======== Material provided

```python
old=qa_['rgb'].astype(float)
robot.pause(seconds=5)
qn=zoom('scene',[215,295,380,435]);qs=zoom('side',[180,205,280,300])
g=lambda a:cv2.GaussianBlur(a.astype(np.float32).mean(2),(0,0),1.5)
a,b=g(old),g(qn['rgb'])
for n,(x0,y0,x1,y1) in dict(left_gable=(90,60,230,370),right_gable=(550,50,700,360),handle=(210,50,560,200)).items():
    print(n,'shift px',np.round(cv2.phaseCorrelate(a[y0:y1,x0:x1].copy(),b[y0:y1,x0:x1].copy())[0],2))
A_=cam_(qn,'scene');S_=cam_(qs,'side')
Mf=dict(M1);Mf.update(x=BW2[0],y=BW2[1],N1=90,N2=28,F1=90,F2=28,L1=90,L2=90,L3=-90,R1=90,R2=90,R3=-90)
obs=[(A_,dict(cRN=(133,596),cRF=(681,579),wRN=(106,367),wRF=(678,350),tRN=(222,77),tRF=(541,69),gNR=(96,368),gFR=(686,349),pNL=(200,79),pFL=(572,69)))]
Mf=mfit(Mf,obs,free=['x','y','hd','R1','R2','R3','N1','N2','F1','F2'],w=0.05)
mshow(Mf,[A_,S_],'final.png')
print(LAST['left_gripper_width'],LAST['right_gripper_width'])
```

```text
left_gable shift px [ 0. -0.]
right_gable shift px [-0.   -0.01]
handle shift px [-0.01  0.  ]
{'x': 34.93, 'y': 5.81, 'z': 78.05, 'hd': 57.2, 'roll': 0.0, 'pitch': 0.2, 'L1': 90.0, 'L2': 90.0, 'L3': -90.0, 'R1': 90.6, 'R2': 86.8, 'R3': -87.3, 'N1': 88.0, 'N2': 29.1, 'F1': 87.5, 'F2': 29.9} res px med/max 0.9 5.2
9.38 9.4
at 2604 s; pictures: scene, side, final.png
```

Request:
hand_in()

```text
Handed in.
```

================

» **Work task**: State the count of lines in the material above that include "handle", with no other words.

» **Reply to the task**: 2